Der Effekt verstärkt sich, wenn am Vorabend hart trainiert wurde und wenig Kohlenhydrate gegessen wurden. Doch auf Dauer, kann ohne Kohlenhydrate auch kein Fett verbrannt werden. Dazu kommt: Das Gehirn bemerkt die fast leeren Kohlenhydrattanks und fährt zum Selbstschutz viele Systeme herunter. Wer nun zu lange trainiert, kann die typischen Symptome eines Hungerasts erleben (Schwindel, Leistungseinbruch, Muskelzittern). Mehr als eine Stunde Nüchterntraining ist also auch für den erfahrenen Triathleten nicht drin. Da der Körper für die Fettverbrennung etwas Anlaufzeit benötigt, bleiben effektiv nur höchstens 30 Minuten Trainingszeit in diesem Bereich.

Frühstücken ist wichtig

Immer noch besser als nichts für denjenigen, der aufgrund von Arbeit oder Familie nur morgens trainieren kann. Mit einberechnet werden muss jedoch auch die Zeit, die für die Nahrungsaufnahme nach dem Training benötigt wird. Wer hier nicht bewusst isst, kann den positiven Effekt eines Nüchterntrainings nicht ausnutzen. Denn wenn der Körper so sehr in Energienot kommt, kann es zu Heißhungerattacken kommen!
Ganz auf das Frühstück verzichten, sollte man außerdem nie! Viele Studien haben bewiesen, dass ohne eine frühe Mahlzeit die Leistung über den Tag hinweg sehr niedrig bleibt. Auch ist nach diesem energietischen „Notstand“ die Immunabwehr geschwächt und braucht Unterstützung.

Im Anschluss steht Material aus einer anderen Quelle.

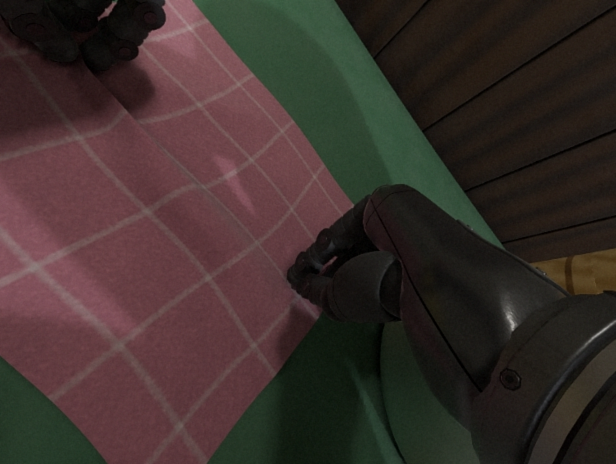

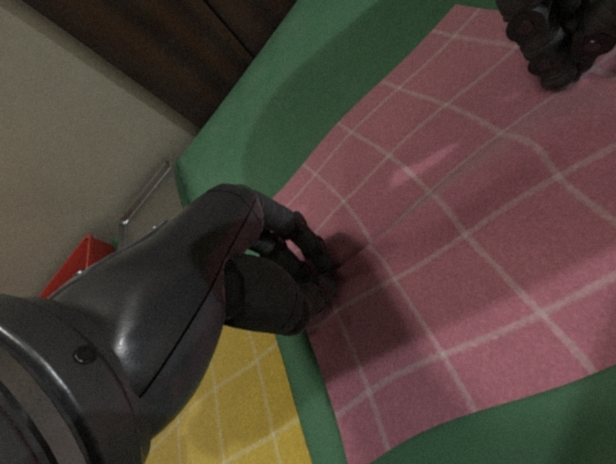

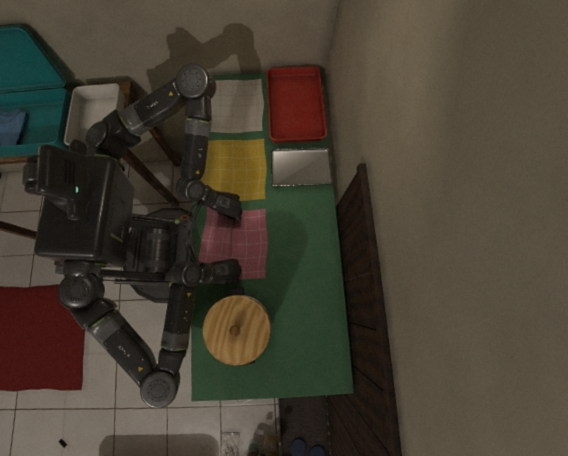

Wer dennoch morgens vor dem Frühstück trainieren möchte oder gar muss, sollte Folgendes beachten

• Die Aufwärmphase sollte länger sein. Alle Körpersysteme brauchen morgens länger, bis sie voll belastbar sind.
• Das Tempo sollte niedrig gewählt werden. Für intensive Einheiten ist der Körper so früh und so „leer“ noch nicht in der Lage. Die Verletzungsgefahr steigt bei schnellen und koordinativ anspruchsvollen Einheiten.
• Keine Leistungstests am frühen Morgen und ohne Frühstück! Die Werte können stark abweichen vom „Normalzustand“.
• Nicht bei starkem Hungerfühl oder allgemeinen Kreislaufproblemen laufen!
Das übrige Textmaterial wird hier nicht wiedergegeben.